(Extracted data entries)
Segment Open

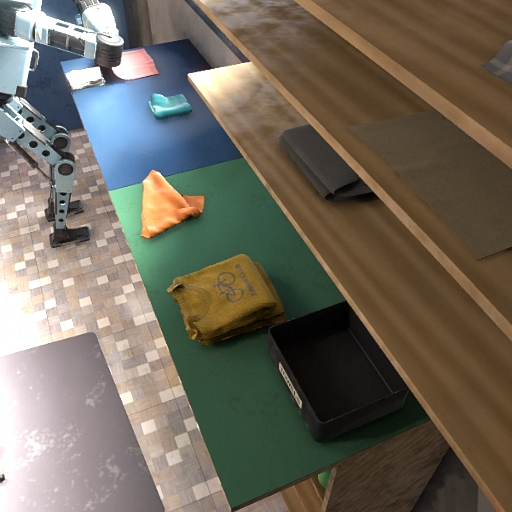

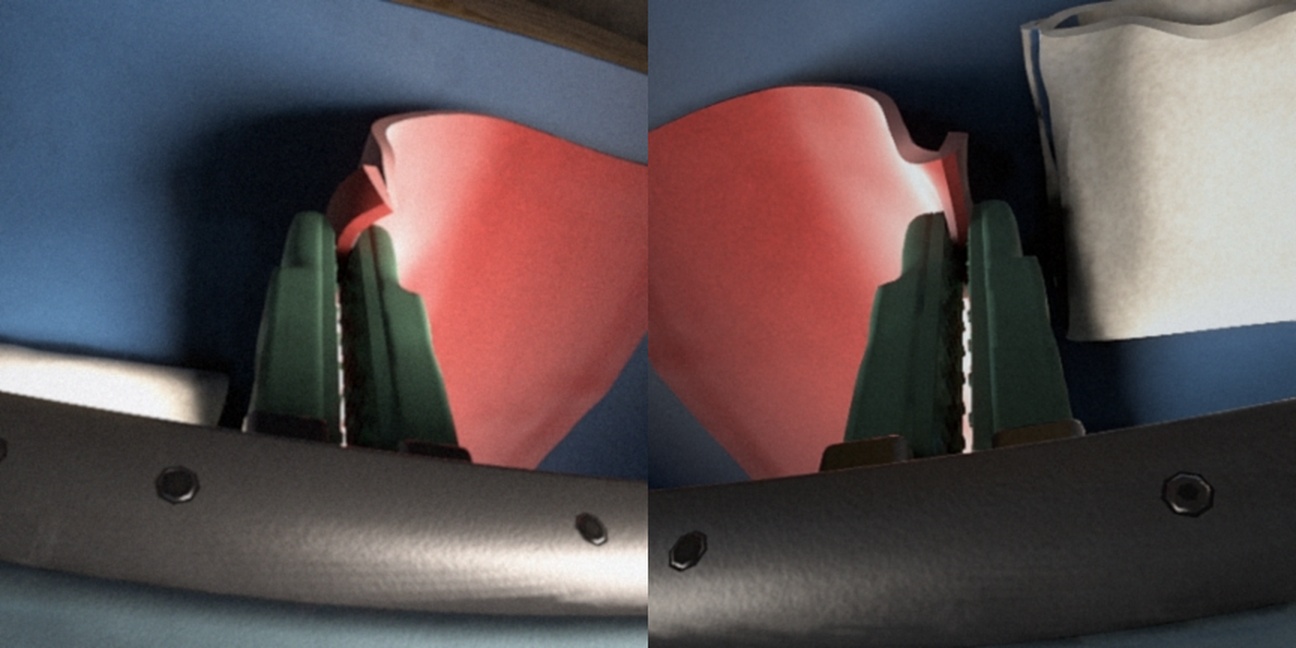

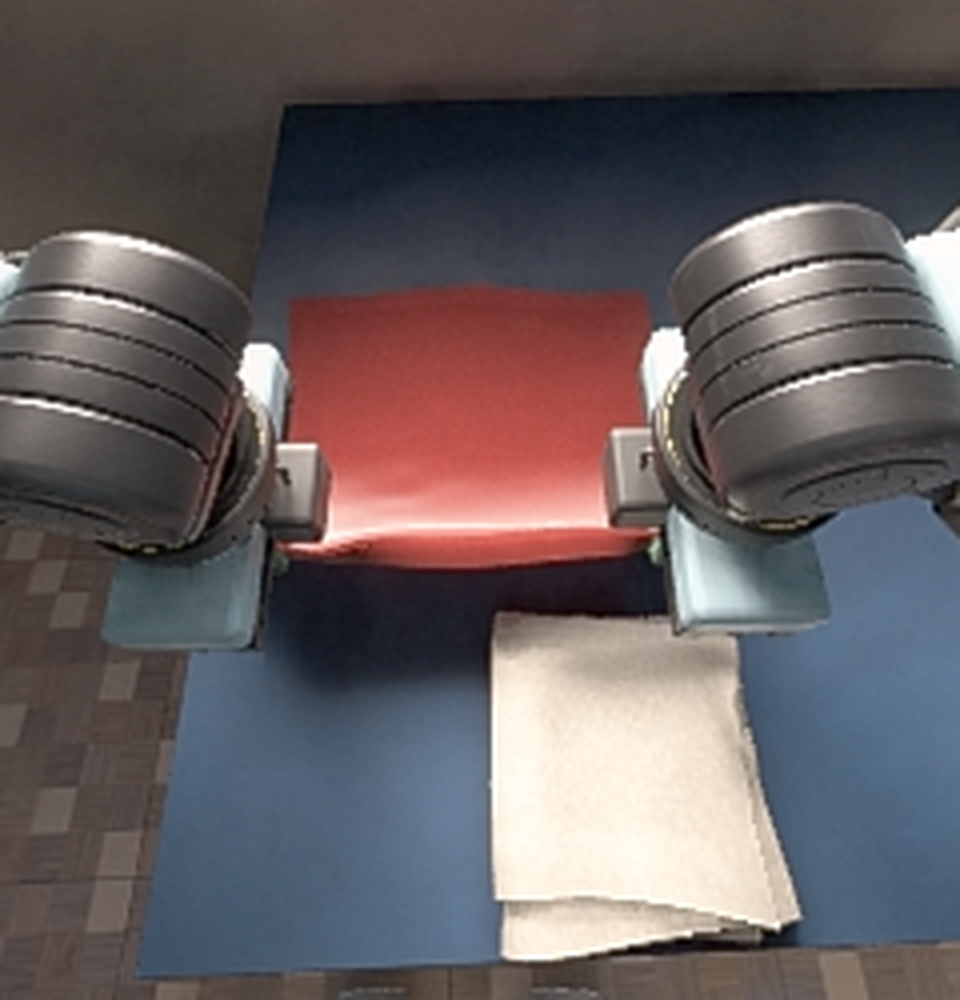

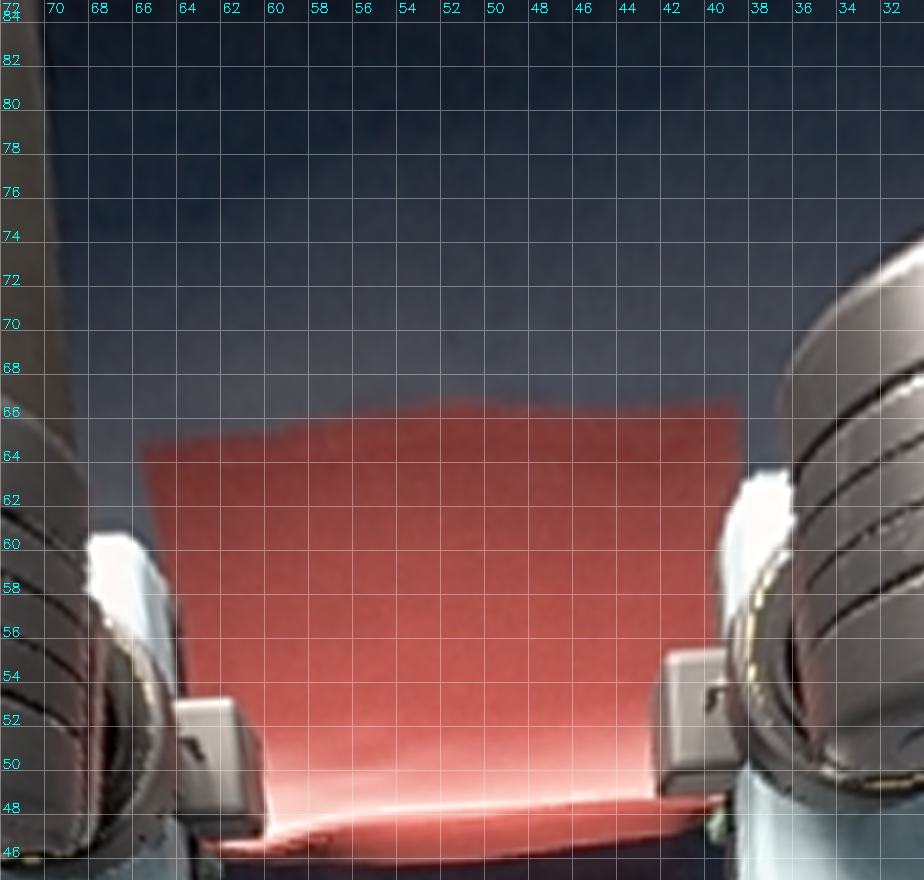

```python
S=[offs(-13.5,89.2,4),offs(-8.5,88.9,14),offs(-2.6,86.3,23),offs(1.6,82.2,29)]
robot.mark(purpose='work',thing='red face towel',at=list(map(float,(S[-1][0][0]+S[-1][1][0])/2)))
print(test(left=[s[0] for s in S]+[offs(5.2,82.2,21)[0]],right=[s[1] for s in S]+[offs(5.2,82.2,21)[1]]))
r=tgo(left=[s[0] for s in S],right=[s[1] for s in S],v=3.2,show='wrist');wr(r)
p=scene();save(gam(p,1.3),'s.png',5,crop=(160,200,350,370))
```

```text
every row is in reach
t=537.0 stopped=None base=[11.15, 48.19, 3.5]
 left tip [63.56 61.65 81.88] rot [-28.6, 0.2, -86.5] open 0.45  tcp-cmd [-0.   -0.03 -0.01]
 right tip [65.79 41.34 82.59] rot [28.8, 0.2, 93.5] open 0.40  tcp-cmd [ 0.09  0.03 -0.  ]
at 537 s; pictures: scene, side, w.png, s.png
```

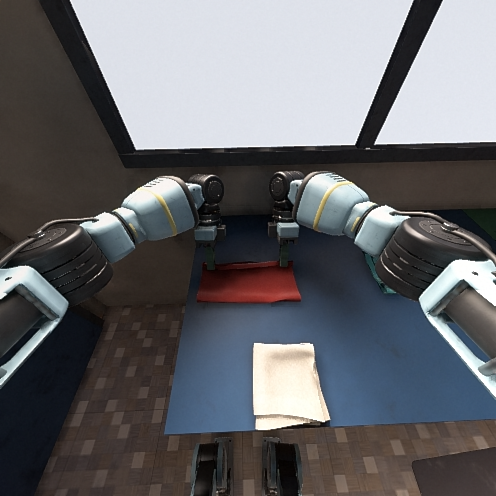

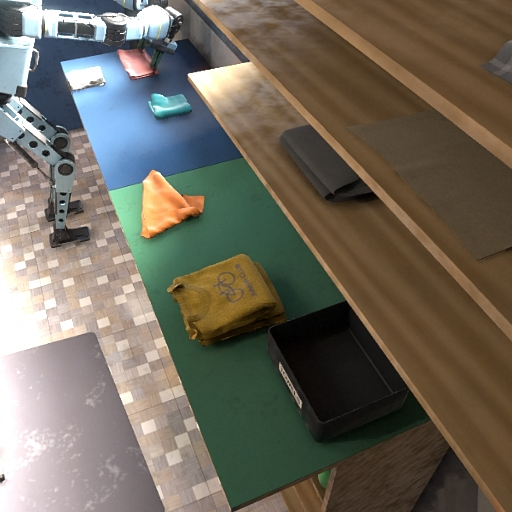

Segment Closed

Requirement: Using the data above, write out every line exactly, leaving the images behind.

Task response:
```python
S=[offs(-13.5,89.2,4),offs(-8.5,88.9,14),offs(-2.6,86.3,23),offs(1.6,82.2,29)]
robot.mark(purpose='work',thing='red face towel',at=list(map(float,(S[-1][0][0]+S[-1][1][0])/2)))
print(test(left=[s[0] for s in S]+[offs(5.2,82.2,21)[0]],right=[s[1] for s in S]+[offs(5.2,82.2,21)[1]]))
r=tgo(left=[s[0] for s in S],right=[s[1] for s in S],v=3.2,show='wrist');wr(r)
p=scene();save(gam(p,1.3),'s.png',5,crop=(160,200,350,370))
```

```text
every row is in reach
t=537.0 stopped=None base=[11.15, 48.19, 3.5]
 left tip [63.56 61.65 81.88] rot [-28.6, 0.2, -86.5] open 0.45  tcp-cmd [-0.   -0.03 -0.01]
 right tip [65.79 41.34 82.59] rot [28.8, 0.2, 93.5] open 0.40  tcp-cmd [ 0.09  0.03 -0.  ]
at 537 s; pictures: scene, side, w.png, s.png
```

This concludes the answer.